Iannuzzi v. Plan. Zon. Comm., Wallingford, No. 29 44 88 (Jan. 14, 1991)

1991 Conn. Super. Ct. 692
CourtConnecticut Superior Court
DecidedJanuary 14, 1991
DocketNo. 29 44 88
StatusUnpublished

This text of 1991 Conn. Super. Ct. 692 (Iannuzzi v. Plan. Zon. Comm., Wallingford, No. 29 44 88 (Jan. 14, 1991)) is published on Counsel Stack Legal Research, covering Connecticut Superior Court primary law. Counsel Stack provides free access to over 12 million legal documents including statutes, case law, regulations, and constitutions.

Bluebook
Iannuzzi v. Plan. Zon. Comm., Wallingford, No. 29 44 88 (Jan. 14, 1991), 1991 Conn. Super. Ct. 692 (Colo. Ct. App. 1991).

Opinion

[EDITOR'S NOTE: This case is unpublished as indicated by the issuing court.] MEMORANDUM OF DECISION The plaintiff appeals from a decision of the defendant Wallingford Planning Zoning Commission (Commission) approving a site plan and special permit application. The following facts are pertinent.

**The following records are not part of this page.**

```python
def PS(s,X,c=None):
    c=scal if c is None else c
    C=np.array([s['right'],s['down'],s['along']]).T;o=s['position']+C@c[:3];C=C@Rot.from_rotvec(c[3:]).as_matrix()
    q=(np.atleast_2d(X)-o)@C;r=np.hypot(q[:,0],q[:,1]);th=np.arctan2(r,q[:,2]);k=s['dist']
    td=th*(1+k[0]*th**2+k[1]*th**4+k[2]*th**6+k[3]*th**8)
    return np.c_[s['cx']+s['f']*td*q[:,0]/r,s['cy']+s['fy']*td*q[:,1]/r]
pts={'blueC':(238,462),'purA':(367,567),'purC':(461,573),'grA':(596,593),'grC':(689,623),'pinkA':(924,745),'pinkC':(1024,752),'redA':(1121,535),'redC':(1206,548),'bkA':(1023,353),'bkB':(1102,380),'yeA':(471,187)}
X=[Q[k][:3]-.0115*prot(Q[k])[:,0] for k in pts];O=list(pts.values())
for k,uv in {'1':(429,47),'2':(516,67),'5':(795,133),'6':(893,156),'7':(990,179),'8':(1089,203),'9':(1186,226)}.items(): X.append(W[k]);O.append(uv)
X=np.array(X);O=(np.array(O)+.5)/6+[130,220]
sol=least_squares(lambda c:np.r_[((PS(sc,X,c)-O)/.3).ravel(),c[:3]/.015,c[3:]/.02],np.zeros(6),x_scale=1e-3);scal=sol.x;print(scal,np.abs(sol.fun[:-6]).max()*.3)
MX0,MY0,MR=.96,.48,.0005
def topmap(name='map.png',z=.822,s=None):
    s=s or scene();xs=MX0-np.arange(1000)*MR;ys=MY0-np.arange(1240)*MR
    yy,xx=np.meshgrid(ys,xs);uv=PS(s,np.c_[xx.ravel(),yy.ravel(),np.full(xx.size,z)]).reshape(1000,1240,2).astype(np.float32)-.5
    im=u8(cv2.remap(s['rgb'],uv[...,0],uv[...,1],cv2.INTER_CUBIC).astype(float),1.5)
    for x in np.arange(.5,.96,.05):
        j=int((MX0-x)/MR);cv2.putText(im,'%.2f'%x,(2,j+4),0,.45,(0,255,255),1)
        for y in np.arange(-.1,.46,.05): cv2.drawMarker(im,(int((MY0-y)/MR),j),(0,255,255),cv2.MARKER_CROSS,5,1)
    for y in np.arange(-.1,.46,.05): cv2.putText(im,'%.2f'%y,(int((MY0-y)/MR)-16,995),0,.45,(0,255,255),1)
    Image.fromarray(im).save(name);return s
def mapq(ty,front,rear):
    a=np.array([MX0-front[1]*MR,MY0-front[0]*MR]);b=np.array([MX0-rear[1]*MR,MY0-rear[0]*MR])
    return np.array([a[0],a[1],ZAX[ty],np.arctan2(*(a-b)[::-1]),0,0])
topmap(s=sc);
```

In 1982, defendant Donald Ahearn conveyed to the plaintiff a parcel of land known as 567 Center Street in the town of Wallingford. (Deed, Plaintiff's Exhibit A.) Ahearn retained title to an abutting parcel, known as 569-71 Center Street. (Id.) The deed conveying title to 567 Center Street also contains a clause granting Ahearn an easement permitting him to use a six foot wide strip of land running the length of the boundary line between his and the plaintiff's property. This strip, when combined with six feet of property on Ahearn's side of the boundary, formed a twelve-foot-wide accessway to a wood frame apartment house on Ahearn's property. (Site plan map, attached to this memorandum.) Under the terms stated in the deed, the easement was to be extinguished upon the happening of certain described events, namely:

"[I]n the event that the Grantors, their heirs and assigns, shall construct buildings or other improvements on other land of the Grantors located to the rear of the premises herein conveyed and shall provide access to said improvements to and from Center Street, said accessway shall be constructed and provided within an area of the Grantors' premises other than the 6 foot Right of Way reserved, and upon completion of same the above reserved Right of Way shall terminate and be null and void, other than to provide access to the existing wood frame structure located immediately east of the premises herein conveyed. In the event said wood frame structure shall be razed and removed by the Grantors, said 6 foot Right of Way shall terminate and be extinguished absolutely."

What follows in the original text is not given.